How the tiny piece of steel had been shaped to hold the magic it contained was a mystery, even to Esmeray. She knew the academic notes of such a device, but the deeper secrets between metallurgy and the arcane were not her area of focus. Such power often came at a price, she knew, and the blade would likely strike true but once before it was spent... shattering or, with no small measure of luck, becoming little more than a simple knife with a bloody story in its blade.

Esmeray turned it, looking for a sign of its maker's mark. Either hidden beneath the bone and leather grip, or else neglected entirely specifically to baffle its provenance. She thought about studying the enchantment of the blade, to glean the identity of its arcane maker... but the matter was moot. The blade was here, and she had a use for it just as Billsby before her. Unlike the mercenary, she knewexactly the quarry she sought and had a firmer grasp of its capabilities. All the more reason for secrecy... surprise. Having given Thikkit and the blade too long consideration in the aching cold moonlight, Esmeray turned her eyes back at the kobold, her voice stiff.

"Did you find aught else?"

"Spoilss." Thikkit's head bobbed in deference, her eyes always looking just away from the shining emerald stars and their cold light. "Thikkit is weary and cannot bring more tribute, great Wizard."

"You have been a boon." Esmeray straightened, towering shoulders and head above the grass, above the kobold. "I will grant you capacity and salvage-right to take what you wish from the Sidero, if they live ere you return."

"Ser?"

"Their doom is coming." Esmeray waved a dismissive, gloved hand, eyes distant. "They will have no need for any of their more valuable possessions."

"The hostage?"

"Unimportant." Esmeray squared herself to the kobold, tilting her head to cast a glance up and down Thikkit's hunched body where she squatted at the road's edge. "Stand up straight, let me look at you."

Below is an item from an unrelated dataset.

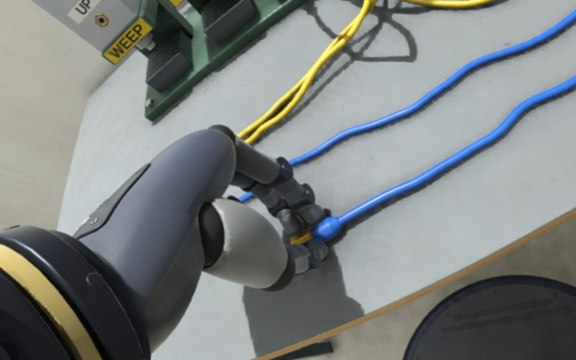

Thikkit complied, her mouth growing slick with fear and her nostrils flaring with apprehension. The Wizard Saran blinked at her... twice... it was the longest time Thikkit had ever been scrutinized by a Wizard and she wished never to repeat the exercise. Unable to lift her gaze to meet the sorcerous sight of Esmeray, Thikkit's feet shifted restless, clawed fingers flexing and stretching in old habit.